Increased HR (Figure 3A) was associated with lanthanum (La), whereas reductions in HR were associated with Ba, As, Pb, EC, cadmium (Cd), Zn, sulfur (S), Sr, Mn, Ca, Ti, Fe, rubidium (Rb), chromium (Cr), Mg, Se, Sb, K, and Cu. We observed significant associations between increased HR and the refinery factor, and between decreased HR and sludge incineration, cement/lime production, and coal/secondary sulfate factors (Figure 3B).
Figure 3 Associations between HR and CAP constituents (A) and PMF source factors (B) in winter, expressed as change per interquartile range of the constituent or factor. Effect estimates in gray sections are statistically significant (p < 0.05).
Increased rMSSD was associated with Ba, EC, Zn, As, and Rb (Figure 4A) and with coal/secondary sulfate and gasoline- and diesel-powered vehicles and iron/steel manufacturing factors (Figure 4B).
Figure 4 Associations between rMSSD and CAP constituents (A) and PMF source factors (B) in winter, expressed as change per interquartile range of the constituent or factor. Effect estimates in gray sections are statistically significant (p < 0.05).
As in the summer season, controlling for chamber temperature did not change the estimates for group effect (air vs. CAPs) or the pollutant-specific effect estimates.

Discussion

In a similar but limited study at the same location using half as many subjects (Rohr et al. 2010), we attempted to make comparisons with CAP composition using 8-hr integrated samples. Although we detected exposure-related differences in the lung, we failed to find significant changes in cardiac function. In the present study with a larger sample size, we collected semicontinuous (every 30 min) elemental data to directly compare with HRV data in the same discrete time frame. At the same time, we also collected conventional 8-hr samples. Using this improved approach of high temporal resolution for the first time with either humans or animals, we found novel and divergent effects of CAP exposure on cardiac rhythm that depended on season and PM composition. These effects reached significance more often for the 30-min data set. Our study illustrates the utility and advantages of using more highly time-resolved exposure and outcome data, which not only increases statistical power in mixed models because of an increased sample size but also captures the often significant variability in pollutant concentrations over the course of the day.

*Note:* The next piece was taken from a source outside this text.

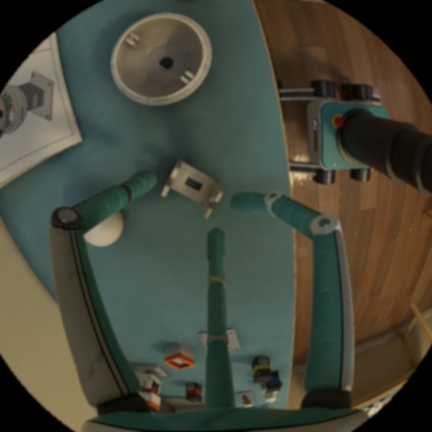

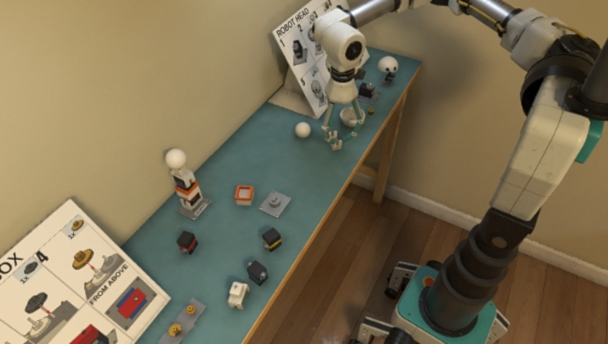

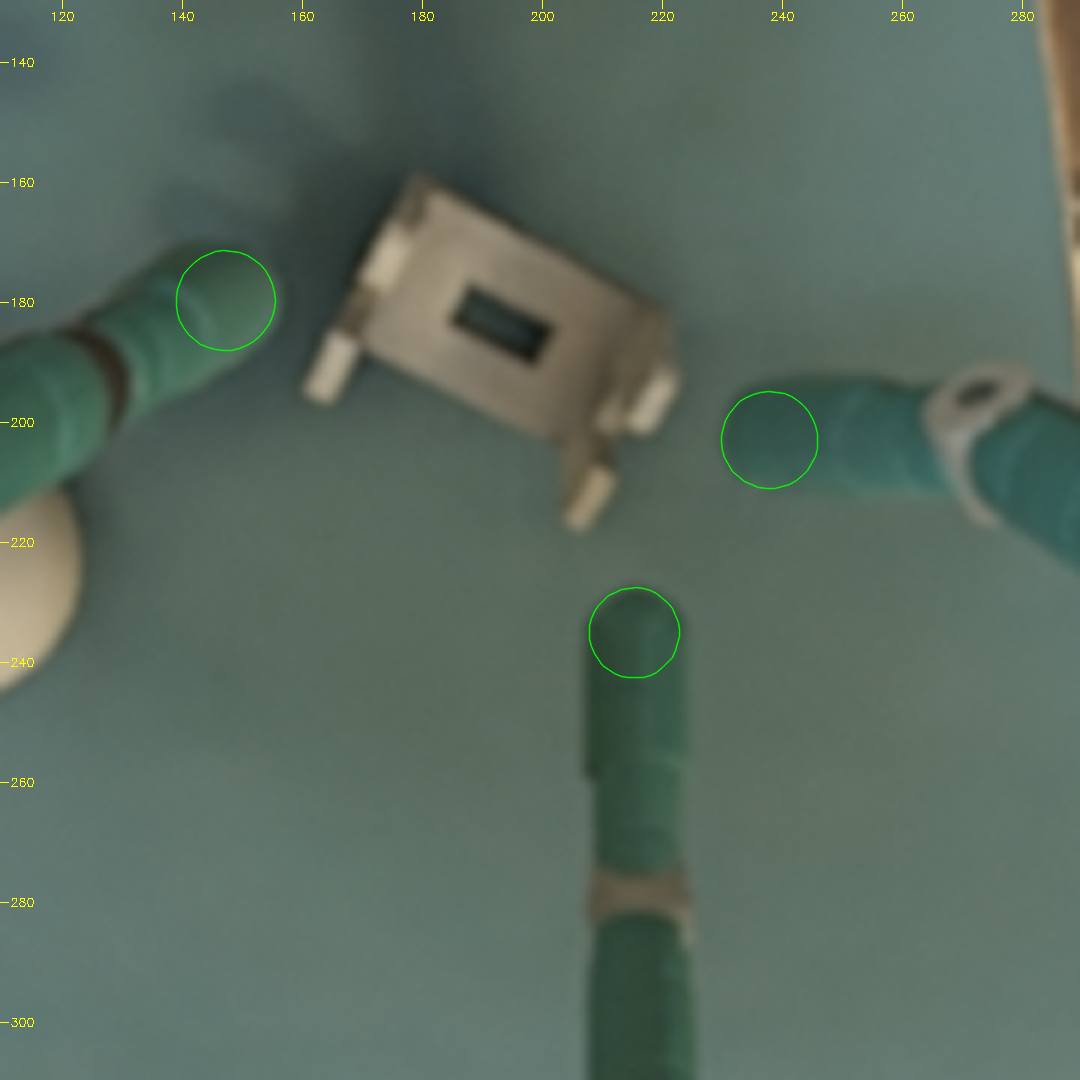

Applying PMF to the elemental data, we linked specific source factors with acute cardiac responses in CAP-exposed rats. Specifically, we were able to link factors of motor vehicles and local emission sources unique to southwest Detroit to altered HR and HRV. These findings agree with our recent studies using less robust exposure metrics, which found that local emissions sources upwind of the exposure site, including incinerators, refineries, and metal processing operations, were linked to cardiopulmonary effects, including pulmonary deposition of metals (Morishita et al. 2006; Rohr et al. 2010). With the exception of one association we found for a coal/secondary sulfate factor in the winter, the present study also shows that similar local sources, including cement/lime production, sludge incineration, refineries, iron/steel, and motor vehicles influence HRV metrics. When the predominant wind direction is from the southwest, as in the summer, the site is affected by mixtures from multiple sources. Among the numerous sources located in that general direction, it appears that those located on a heading of 210° to 230° from the study site (I-75 corridor, sewage sludge incinerator, iron/steel manufacturing, and cement/lime production) were most strongly associated with reduced SDNN in the summer.

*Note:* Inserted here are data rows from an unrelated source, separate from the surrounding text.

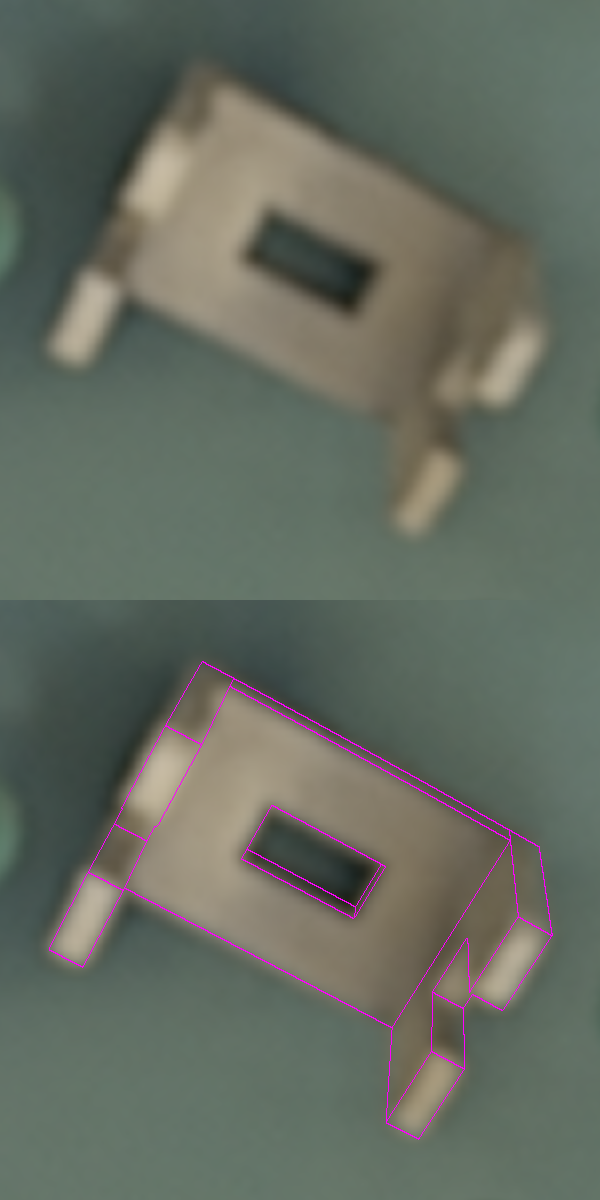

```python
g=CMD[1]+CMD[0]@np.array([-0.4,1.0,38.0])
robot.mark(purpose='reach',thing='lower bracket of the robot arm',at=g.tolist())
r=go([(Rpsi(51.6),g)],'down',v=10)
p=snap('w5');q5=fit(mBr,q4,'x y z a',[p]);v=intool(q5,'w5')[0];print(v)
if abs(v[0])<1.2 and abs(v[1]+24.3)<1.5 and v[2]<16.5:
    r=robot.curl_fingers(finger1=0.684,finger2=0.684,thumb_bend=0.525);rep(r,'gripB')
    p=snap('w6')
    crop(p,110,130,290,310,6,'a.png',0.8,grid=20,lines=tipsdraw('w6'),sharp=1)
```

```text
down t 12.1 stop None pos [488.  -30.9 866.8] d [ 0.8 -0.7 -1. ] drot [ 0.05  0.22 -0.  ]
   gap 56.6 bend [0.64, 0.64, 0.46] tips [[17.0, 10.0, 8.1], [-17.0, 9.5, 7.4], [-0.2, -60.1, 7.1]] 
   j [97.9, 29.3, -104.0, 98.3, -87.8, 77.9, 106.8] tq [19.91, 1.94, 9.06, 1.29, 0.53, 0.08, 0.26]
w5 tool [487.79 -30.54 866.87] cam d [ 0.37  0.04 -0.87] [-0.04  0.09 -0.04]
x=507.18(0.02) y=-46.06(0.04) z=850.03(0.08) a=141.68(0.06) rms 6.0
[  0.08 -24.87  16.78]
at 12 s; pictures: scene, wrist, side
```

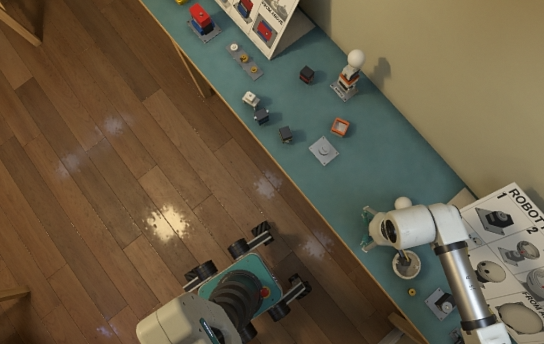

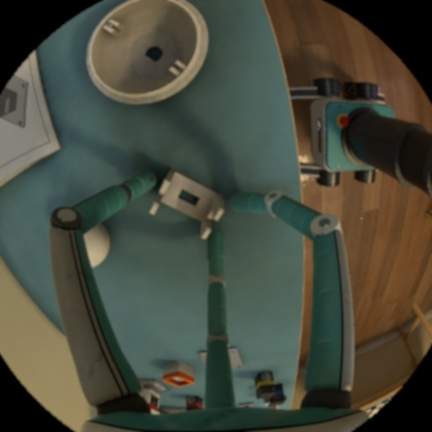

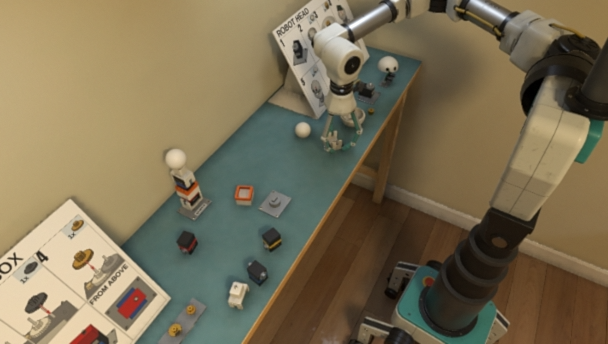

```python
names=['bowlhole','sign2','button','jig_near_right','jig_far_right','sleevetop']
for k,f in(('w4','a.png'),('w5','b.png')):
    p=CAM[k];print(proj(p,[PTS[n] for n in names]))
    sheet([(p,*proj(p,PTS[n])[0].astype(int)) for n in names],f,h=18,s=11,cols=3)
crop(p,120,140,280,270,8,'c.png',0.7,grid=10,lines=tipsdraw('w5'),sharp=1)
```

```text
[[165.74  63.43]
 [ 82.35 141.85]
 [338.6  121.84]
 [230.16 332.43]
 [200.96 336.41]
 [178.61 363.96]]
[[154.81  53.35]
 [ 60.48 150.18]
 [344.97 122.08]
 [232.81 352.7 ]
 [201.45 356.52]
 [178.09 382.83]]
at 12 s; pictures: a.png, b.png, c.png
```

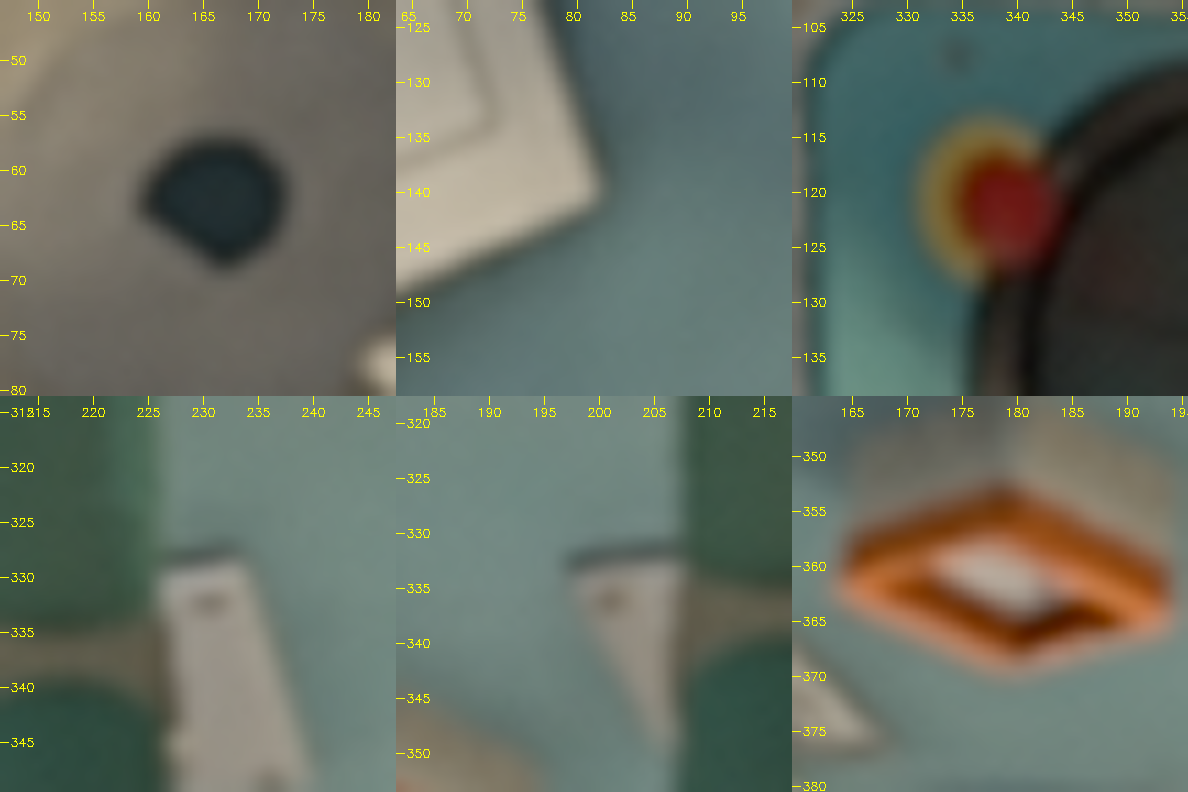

One of our more striking findings is the divergent responses between seasons in the direction of HR and HRV changes associated with elements and factors, despite broadly similar source factors. Specifically, we observed increased HR (though marginally significant) and decreased HRV in relation to air pollution in the summer, consistent with PM effects reported in other animal studies as well as epidemiology (Chen and Hwang 2005; Schwartz et al. 2006). However, we observed the opposite response in the winter, with decreased HR and increased HRV. Decreases in HRV concomitant with increased HR can be interpreted as greater sympathetic influence compared with parasympathetic (vagal) input (Rowan et al. 2007). SDNN is associated with overall autonomic tone of HR and is nonspecific to sympathetic versus vagal control. Therefore, our findings of depressed SDNN with source factors in summer do not suggest a specific mechanism of HRV modulation, merely a homeostatic disruption in vagosympathetic balance. However, because rMSSD is generally associated with vagal pathways, our results in winter with increased rMSSD suggest that an increase in vagal tone led to the observed decreased HR.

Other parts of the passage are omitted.